This is an artist whose camera mostly does not focus on the art world. As someone engaged by politics and by injustice in the world, Collins is obsessed with people and places in war-torn parts of the globe. He’s done projects in Kosovo, with Palestinians, in Bagdad before the Iraq War. But, as he explained in a highly poetic talk and slide lecture Monday night, what he most wants is to fall in love and to have you fall in love with him. And in project after project, the artist, like Don Juan with a camera, leaves a trail of people marked by the experience of being with him, an experience which has, in turn, marked the artist.

I’m putting aside all thoughts about this project now. I believe it’s one that, like all Collins’ projects, involves his voracious appetite for feeling, touching, loving and connecting with people. That’s good enough for me.
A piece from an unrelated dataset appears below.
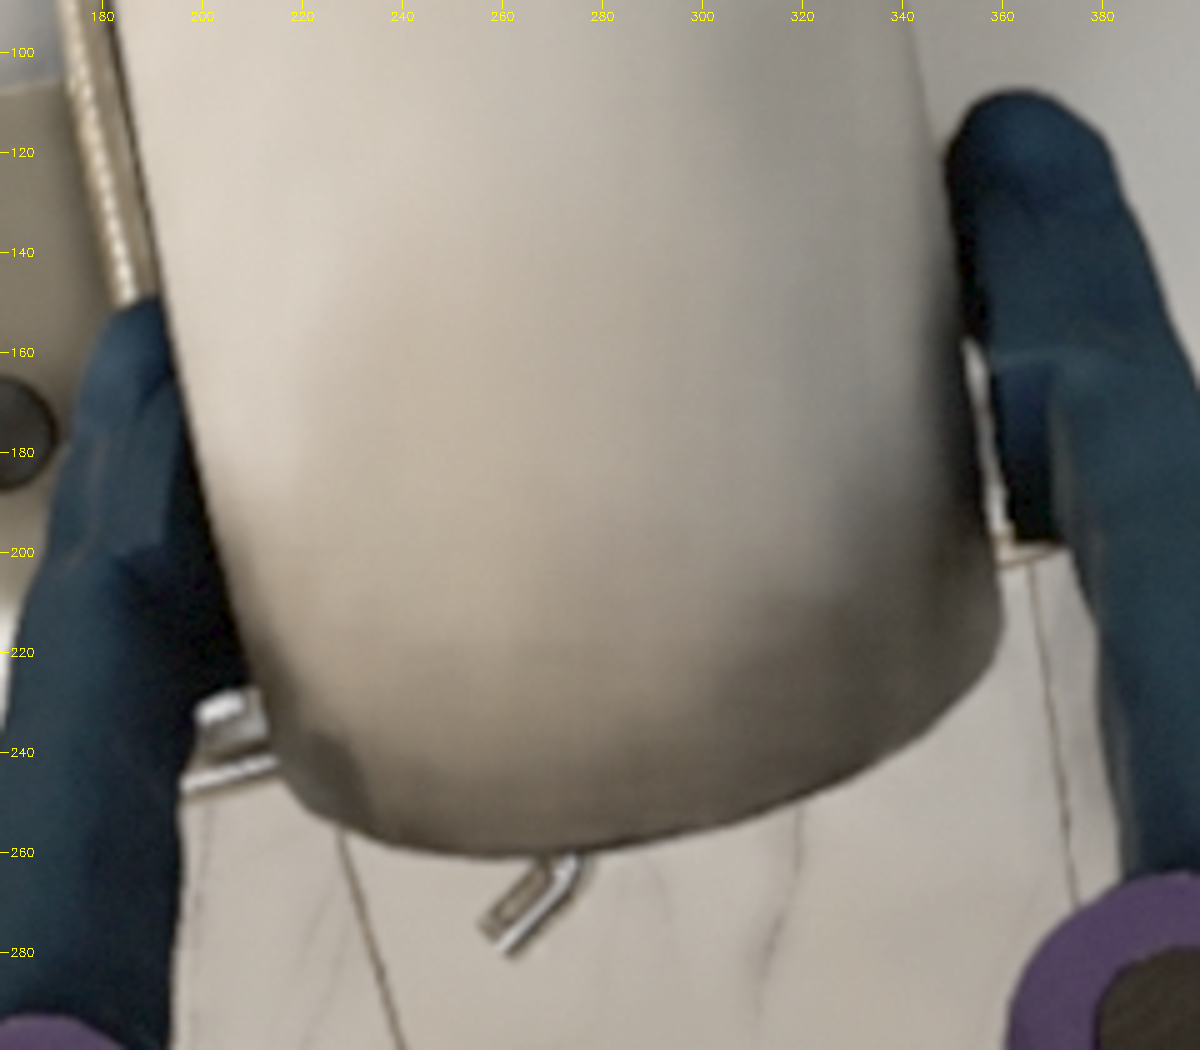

Collins is on a quest. He’s about community and he’s actually created a big community — call it the Phil Collins fan club. It’s people touched by him and his projects. His relentless pursuit of truth, love and connection is poignant. There’s beauty in his works and great empathy for the human condition. And while I’m happy I participated in the project and I’m very happy to have met this dear man, I want to say that I never want to see that picture of me — exhibit #237, critic, shocked out of her mind for the sake of art and for the sake of love.

PS

The irony of Phil Collins’ search for love and the search by others to find him in the age of the internet is that the artist is all but invisible. Search on Google and you won’t find him easily. He’s hidden under the pages and pages of information about Phil Collins the singer. About 10 pages in to my search I found a couple links. Here’s the best one, it’s to his gallery, Kerlin Gallery, in Dublin. The page has lots of images from his various projects.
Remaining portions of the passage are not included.